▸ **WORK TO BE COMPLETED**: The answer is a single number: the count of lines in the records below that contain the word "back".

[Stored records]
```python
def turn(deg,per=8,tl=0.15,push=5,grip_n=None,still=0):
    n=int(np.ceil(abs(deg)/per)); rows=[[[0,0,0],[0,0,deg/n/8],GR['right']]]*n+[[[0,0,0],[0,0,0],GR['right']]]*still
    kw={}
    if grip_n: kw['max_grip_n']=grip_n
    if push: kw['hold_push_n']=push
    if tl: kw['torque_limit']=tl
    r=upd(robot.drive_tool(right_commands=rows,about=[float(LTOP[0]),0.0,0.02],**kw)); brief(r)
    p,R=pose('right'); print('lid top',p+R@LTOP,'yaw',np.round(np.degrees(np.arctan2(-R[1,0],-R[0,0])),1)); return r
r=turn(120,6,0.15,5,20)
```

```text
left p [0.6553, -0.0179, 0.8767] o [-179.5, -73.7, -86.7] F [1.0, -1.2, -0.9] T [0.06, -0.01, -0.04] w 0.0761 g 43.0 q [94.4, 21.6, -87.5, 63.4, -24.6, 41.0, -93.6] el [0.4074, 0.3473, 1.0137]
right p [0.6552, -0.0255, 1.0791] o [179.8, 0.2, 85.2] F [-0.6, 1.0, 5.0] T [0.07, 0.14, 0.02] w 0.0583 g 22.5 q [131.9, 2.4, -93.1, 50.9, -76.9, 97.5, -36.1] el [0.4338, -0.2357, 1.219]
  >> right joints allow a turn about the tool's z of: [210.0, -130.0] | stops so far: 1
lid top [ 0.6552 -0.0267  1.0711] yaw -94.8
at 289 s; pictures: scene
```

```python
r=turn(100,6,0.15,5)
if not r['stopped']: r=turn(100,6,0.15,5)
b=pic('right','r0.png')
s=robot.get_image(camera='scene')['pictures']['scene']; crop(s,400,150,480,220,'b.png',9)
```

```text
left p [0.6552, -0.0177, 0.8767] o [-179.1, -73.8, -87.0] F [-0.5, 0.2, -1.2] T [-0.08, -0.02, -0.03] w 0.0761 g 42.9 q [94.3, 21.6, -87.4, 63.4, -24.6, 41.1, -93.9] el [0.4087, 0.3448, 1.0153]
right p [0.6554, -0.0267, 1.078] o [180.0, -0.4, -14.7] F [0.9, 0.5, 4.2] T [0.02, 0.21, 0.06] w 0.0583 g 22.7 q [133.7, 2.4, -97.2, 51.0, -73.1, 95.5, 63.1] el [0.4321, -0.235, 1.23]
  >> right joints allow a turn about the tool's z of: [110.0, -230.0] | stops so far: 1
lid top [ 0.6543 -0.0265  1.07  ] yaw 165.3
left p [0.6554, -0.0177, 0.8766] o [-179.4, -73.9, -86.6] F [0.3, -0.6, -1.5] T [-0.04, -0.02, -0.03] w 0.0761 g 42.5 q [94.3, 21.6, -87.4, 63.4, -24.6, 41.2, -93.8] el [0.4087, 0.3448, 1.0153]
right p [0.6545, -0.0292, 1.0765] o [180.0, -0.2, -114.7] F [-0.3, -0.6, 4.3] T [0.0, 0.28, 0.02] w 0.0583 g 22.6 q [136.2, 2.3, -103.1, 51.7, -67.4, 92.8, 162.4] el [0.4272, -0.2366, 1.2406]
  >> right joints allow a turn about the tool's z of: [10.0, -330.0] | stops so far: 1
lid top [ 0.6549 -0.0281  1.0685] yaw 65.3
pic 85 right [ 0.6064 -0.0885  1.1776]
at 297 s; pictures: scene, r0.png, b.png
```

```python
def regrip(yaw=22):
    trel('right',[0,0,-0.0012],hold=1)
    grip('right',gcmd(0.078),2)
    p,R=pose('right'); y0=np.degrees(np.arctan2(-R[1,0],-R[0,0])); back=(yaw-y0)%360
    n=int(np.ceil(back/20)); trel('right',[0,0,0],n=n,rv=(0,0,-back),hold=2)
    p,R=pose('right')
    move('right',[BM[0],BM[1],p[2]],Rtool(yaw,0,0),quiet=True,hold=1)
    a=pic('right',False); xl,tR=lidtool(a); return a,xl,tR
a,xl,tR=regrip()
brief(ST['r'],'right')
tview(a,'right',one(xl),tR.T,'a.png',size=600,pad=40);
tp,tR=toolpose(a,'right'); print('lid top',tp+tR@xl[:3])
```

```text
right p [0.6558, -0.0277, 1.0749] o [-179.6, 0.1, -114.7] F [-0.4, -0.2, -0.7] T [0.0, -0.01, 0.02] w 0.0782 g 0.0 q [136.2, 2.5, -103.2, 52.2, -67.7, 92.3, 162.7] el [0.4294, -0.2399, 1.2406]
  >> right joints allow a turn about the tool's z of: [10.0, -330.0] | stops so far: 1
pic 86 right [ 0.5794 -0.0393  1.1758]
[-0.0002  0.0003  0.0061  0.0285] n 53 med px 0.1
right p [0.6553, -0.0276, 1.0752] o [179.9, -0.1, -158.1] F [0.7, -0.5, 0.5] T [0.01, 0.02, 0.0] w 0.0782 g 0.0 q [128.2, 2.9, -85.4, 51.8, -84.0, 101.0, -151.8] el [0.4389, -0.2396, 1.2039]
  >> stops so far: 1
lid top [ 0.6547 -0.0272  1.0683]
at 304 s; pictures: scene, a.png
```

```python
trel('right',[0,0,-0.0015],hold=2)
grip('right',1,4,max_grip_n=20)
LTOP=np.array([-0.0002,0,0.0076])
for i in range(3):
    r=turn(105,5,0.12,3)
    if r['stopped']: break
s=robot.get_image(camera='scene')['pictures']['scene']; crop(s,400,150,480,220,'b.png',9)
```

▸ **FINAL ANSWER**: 2